When he got out, he messaged Sullivan.
“I’m alive right now because of Spencer, because of him,” Sodais said later.
Sullivan said he’s just keeping the promise he made on the battlefield. He is helping Sodais write a book to shed light on the experience of Afghan refugees.
For now, Sodais is safe. On Aug. 11, Germany temporarily halted the deportation of all Afghans due to the upheaval but did not specify how long the order would last.
“Germany is filling our moral void,” Sullivan said of the U.S. government’s failure to help.
But Sodais worries his luck will run out once deportations resume.
“Really, sometimes, it’s really hard for me to fight against this life,” he said on a Zoom call with Sullivan as he rattled off his fears over what’s happening in Afghanistan, his guilt over not being able to save his family there, and his anxiety over whether he will ever have a future.
And how will he ever get to the United States, where he wants to live? he asks.
Sullivan interrupts, stopping his downward spiral, and reminds him to stay focused on the Sept. 6 asylum hearing.
“Step one is we keep you alive,” he said. “We get you asylum in Germany and everything else will follow.”
Sullivan had to stay focused, too. Sodais was the one U.S. ally he felt he could possibly save. Days later, he would get an email from Masoud’s brother, who worked for a U.S. military base, pleading for help.
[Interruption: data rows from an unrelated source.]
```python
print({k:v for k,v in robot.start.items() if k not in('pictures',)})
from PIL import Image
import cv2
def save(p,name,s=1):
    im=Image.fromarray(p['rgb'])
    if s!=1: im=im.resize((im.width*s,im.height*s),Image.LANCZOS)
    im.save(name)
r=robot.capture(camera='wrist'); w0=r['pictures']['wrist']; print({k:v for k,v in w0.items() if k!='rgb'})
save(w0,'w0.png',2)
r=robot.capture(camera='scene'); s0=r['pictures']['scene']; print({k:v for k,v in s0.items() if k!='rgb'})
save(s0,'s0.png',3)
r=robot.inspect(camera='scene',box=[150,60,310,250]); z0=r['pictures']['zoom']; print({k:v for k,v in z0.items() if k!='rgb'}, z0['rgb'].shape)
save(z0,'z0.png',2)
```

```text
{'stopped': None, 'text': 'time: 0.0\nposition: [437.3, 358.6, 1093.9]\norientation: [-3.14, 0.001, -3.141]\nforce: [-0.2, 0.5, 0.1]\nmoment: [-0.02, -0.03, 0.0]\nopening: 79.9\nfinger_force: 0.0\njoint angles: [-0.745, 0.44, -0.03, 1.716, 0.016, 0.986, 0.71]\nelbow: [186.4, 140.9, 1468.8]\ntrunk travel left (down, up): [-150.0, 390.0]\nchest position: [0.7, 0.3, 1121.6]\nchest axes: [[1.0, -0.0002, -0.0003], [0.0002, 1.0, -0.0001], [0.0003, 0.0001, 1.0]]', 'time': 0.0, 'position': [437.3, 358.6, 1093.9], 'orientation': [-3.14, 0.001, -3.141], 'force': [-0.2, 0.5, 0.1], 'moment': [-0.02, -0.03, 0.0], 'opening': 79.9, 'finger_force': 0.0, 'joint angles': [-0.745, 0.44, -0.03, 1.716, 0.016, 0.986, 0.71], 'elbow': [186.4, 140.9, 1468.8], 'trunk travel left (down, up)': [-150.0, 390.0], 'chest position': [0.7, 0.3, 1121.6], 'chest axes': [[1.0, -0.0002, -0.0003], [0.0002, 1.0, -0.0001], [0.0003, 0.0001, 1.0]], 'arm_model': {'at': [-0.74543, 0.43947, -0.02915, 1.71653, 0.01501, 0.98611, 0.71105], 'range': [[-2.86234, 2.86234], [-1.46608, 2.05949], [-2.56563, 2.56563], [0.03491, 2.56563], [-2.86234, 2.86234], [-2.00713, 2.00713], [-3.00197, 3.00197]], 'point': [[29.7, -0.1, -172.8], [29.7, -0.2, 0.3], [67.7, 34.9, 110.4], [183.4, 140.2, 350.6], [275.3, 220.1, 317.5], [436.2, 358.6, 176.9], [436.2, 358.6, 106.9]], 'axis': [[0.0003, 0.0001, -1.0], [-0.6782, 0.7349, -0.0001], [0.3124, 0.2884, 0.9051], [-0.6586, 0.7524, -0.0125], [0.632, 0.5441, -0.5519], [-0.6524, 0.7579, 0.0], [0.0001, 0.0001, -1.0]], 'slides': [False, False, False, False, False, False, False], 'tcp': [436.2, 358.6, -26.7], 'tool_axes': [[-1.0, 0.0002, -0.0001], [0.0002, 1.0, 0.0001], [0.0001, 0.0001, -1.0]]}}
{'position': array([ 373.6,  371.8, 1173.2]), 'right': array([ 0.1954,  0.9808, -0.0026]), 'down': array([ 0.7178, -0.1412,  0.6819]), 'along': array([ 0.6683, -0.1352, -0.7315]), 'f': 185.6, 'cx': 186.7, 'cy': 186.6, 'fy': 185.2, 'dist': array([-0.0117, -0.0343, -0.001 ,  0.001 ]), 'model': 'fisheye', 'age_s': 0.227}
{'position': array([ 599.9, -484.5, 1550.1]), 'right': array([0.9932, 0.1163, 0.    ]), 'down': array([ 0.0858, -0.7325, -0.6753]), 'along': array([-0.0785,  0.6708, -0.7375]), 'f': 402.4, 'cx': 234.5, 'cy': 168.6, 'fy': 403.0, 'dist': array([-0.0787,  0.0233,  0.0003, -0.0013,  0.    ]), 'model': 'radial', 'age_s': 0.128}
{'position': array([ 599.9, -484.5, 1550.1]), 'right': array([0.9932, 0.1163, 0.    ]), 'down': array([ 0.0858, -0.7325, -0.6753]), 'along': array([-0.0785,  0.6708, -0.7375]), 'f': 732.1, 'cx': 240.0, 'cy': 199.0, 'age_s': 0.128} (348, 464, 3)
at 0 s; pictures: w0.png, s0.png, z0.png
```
He included photos of his mother and uncle who were recently killed.
Sullivan knew there was little he could do since they had never worked together.
At the suit store in Bremen, on Sullivan’s second visit, Sodais exited the dressing room in a black suit.
“Nice! Do a spin,” Sullivan joked, twirling his finger and patting his friend on back as they look in mirror. “You’re looking sharp.”
Sodais chuckled.
It is a moment of lightness after talking about what they’ve been through and what’s to come.
Before Sullivan leaves, Sodais breaks down, and Sullivan embraces him as he sobs.
“It’s OK,” Sullivan says. “You’re going to make it.”